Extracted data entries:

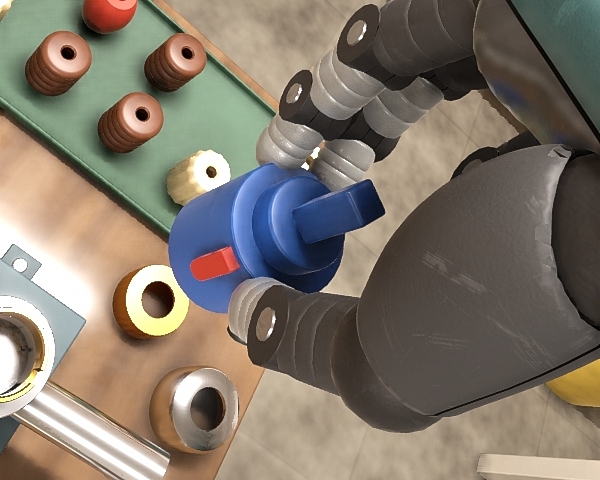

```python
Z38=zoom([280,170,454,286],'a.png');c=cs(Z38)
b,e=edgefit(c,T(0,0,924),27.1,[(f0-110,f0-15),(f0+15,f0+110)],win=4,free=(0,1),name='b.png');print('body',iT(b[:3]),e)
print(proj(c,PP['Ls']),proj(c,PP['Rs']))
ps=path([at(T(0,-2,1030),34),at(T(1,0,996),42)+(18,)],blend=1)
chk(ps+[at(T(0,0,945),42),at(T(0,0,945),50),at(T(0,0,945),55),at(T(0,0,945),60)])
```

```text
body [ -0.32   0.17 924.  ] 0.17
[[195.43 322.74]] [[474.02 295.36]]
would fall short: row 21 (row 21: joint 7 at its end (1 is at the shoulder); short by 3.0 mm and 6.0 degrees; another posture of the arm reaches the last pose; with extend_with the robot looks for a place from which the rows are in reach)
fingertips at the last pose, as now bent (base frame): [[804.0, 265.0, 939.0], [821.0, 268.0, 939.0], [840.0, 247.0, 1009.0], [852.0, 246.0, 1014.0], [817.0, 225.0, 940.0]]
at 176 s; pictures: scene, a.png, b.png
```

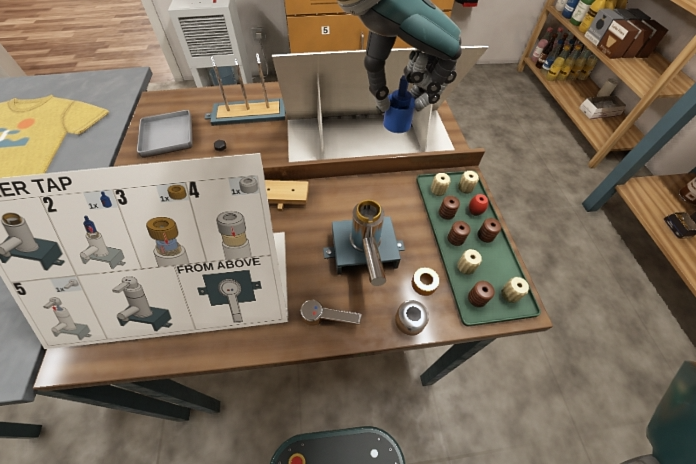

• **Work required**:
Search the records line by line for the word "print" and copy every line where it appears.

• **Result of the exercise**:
b,e=edgefit(c,T(0,0,924),27.1,[(f0-110,f0-15),(f0+15,f0+110)],win=4,free=(0,1),name='b.png');print('body',iT(b[:3]),e)
print(proj(c,PP['Ls']),proj(c,PP['Rs']))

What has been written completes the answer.